Credit: DaytonDailyNews

Frustration is increasing again in Hamilton’s Lindenwald neighborhood, where people have been reporting thefts, even when video cameras clearly are posted. One naked couple recently was seen openly having sex, upsetting neighbors.

The area is the same one, around the northern end of Madison Avenue, where city crews recently cleared brush and trees where homeless people were living outdoors.

“Just caught 2 people completely naked having sex,” the account of Ashley and Ben Wilson wrote on Facebook. “And lucky me, my little girl was home sick from school and walked outside to get into our van just to see the whole thing … I’m beyond (upset) and I chased them down to let them know just how I felt!”

Ashley Wilson was among the leaders of an effort to rid the neighborhood of people who were openly using drugs in their area and stealing many items, including bicycles and plants from their porches.

Police Chief Craig Bucheit said an officer was in the area Tuesday speaking with people about the issues.

“It’s a pretty profane act,” he said about the open sex. “We’ll try to locate these people, we’ll keep an eye out.”

Bucheit reiterated the call he and other city officials have issued previously for people to use Hamilton’s electronic 311 system to report ongoing issues using computers or smart phones or to call emergency 911 if there is an immediate need for officers at a scene.

“Anything that’s occurring that needs immediate action, call 911,” Bucheit said. “And the 311 is more for after-the-fact, or chronic, or follow-up.”

Lindenwald is a neighborhood of generally well-kept homes that also has the city’s most active neighborhood association.

The chief noted that the clearing of brush on the CSX railroad property behind neighborhood houses curtailed some of the problems.

“Before all that stuff was cut down, who knows what was going on that people weren’t seeing?” Bucheit said. “I would say having gone through the efforts we have down there, the people who are in the neighborhood, it makes their surveillance of the area more effective, and so I would expect they’re going to see more people.
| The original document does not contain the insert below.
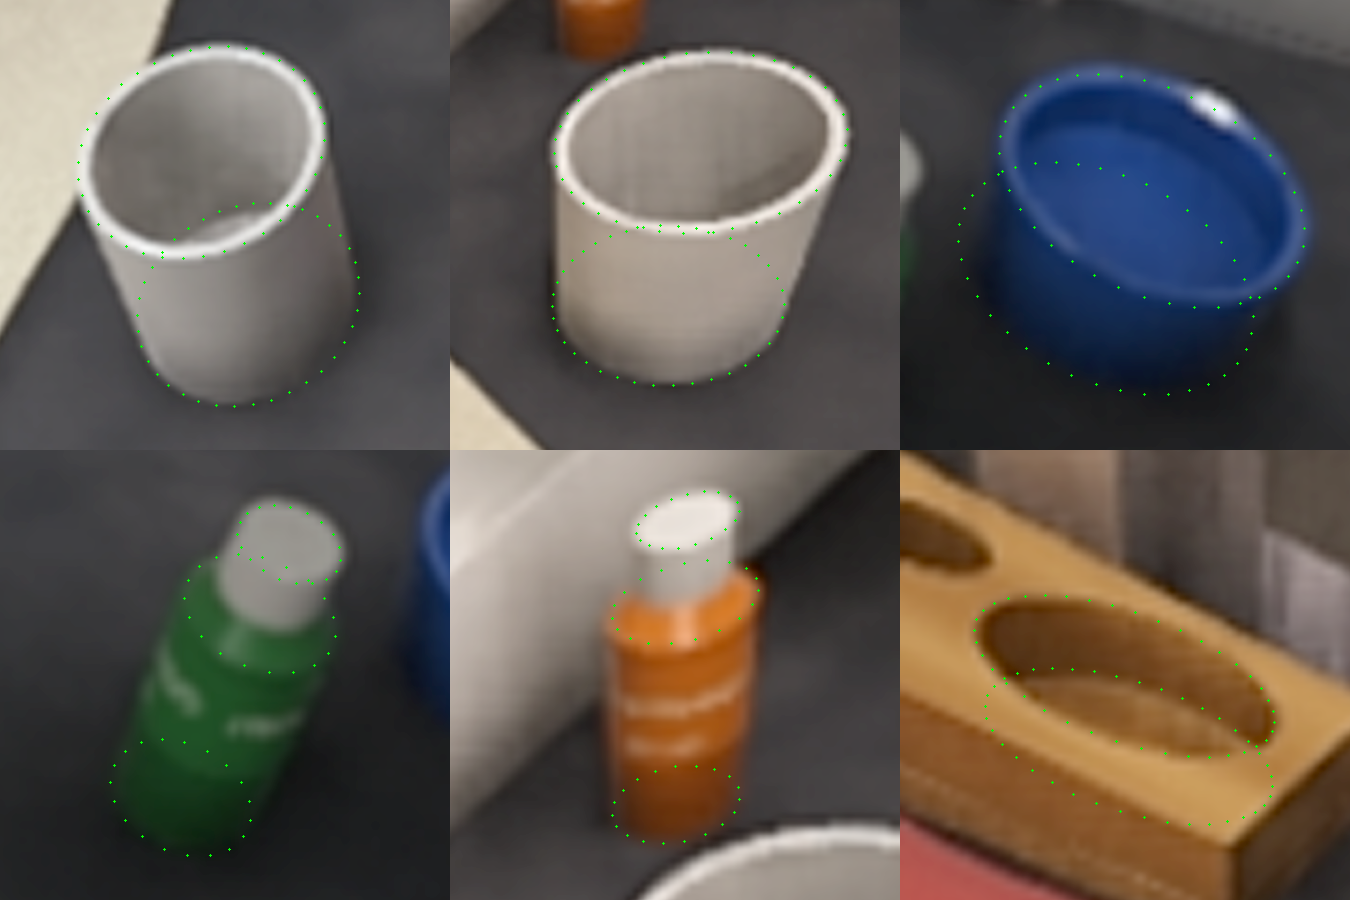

“But, in the past when the community wasn’t as involved with the police, those things may have gone unreported.”

Dakota Logan, who lives on Bishop Avenue, had a $980 custom guitar stolen from the side of his house, where a UPS driver had left it without requiring a signature.
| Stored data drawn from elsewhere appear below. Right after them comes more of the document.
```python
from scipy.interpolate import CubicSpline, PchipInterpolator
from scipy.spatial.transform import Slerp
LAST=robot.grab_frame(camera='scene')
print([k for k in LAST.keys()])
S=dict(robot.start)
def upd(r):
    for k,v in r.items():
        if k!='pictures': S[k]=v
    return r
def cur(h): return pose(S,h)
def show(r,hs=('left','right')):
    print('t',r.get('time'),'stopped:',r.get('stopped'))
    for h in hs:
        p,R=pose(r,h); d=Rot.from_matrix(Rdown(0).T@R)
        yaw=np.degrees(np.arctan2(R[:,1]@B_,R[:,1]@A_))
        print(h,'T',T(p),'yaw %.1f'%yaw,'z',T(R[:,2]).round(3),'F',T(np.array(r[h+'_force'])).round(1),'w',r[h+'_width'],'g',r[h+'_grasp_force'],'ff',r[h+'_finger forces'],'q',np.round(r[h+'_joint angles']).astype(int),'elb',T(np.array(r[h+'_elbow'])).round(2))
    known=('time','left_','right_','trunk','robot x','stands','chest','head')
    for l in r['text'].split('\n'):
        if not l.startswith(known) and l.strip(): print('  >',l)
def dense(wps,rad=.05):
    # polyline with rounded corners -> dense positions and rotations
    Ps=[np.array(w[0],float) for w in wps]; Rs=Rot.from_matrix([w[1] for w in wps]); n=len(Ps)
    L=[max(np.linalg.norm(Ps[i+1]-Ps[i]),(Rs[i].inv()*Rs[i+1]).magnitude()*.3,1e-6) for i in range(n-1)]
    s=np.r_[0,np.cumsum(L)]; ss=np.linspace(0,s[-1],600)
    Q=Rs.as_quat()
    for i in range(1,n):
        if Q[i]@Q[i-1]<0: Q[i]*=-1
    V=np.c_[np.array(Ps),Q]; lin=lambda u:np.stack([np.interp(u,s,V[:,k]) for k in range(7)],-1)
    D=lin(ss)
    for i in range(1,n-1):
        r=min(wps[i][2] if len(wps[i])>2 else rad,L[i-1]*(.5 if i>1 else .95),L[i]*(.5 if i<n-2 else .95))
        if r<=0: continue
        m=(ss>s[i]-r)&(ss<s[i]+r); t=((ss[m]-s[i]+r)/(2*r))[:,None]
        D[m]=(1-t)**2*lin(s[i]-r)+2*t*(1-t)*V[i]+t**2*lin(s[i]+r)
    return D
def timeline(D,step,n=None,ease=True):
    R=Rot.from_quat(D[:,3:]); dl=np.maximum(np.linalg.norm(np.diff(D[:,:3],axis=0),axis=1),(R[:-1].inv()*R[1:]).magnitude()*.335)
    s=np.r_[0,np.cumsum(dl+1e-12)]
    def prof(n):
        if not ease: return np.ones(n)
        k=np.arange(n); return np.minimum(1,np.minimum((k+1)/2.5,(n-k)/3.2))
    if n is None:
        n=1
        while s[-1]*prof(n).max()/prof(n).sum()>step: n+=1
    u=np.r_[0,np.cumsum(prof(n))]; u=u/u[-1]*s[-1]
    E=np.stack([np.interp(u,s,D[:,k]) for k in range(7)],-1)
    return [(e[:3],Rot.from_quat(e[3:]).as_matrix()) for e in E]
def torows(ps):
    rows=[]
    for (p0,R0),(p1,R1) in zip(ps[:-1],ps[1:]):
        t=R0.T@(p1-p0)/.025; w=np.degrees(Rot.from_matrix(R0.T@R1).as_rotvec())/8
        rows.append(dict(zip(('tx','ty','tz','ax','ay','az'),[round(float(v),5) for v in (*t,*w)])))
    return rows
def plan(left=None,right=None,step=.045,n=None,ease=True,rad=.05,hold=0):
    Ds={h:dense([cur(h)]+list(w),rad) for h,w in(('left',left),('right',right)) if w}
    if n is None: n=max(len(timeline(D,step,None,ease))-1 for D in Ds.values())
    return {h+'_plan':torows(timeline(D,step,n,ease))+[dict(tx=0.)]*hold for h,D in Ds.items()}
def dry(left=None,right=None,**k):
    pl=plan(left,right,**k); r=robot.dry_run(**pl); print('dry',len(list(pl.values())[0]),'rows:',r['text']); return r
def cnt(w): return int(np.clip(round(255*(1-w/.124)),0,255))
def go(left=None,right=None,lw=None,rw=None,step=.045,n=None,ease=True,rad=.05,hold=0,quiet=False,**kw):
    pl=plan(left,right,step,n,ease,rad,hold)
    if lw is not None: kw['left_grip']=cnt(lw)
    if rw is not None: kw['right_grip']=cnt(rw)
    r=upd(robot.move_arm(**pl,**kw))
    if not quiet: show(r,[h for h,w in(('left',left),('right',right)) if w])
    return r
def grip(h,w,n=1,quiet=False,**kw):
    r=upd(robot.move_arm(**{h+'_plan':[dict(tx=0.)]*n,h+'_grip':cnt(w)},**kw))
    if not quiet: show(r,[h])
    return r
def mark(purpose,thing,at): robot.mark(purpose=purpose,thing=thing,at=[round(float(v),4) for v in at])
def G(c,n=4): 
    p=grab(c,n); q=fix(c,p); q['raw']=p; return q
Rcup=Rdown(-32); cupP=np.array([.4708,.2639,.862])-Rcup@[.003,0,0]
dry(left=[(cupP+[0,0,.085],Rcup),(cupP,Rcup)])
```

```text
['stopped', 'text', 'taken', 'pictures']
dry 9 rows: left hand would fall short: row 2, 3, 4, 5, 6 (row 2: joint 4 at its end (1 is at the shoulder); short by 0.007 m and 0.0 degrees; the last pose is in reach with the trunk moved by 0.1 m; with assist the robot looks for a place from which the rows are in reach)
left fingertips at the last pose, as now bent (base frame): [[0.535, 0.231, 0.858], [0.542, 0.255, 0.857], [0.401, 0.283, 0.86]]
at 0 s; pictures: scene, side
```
“It was damn near a $1,000 guitar,” Logan said. “I didn’t even receive the guitar. They stole it off the side of my house before I could even get it in the house. It was delivered by UPS and they didn’t make me sign for it, at $980.”

“They walked through two security cameras that just happened to be dead, coincidentally, at the time.”

He hopes to recover the guitar because he doesn’t believe there’s another like within at least 100 miles.

“This person must have been really desperate for some money, to walk right into my property, next to my vehicles and stuff, to get to where he did, to get the guitar,” he said.

Another neighborhood video shows a balding man in a T-shirt sneaking across a Brough Avenue porch, grabbing a plant and hurrying off.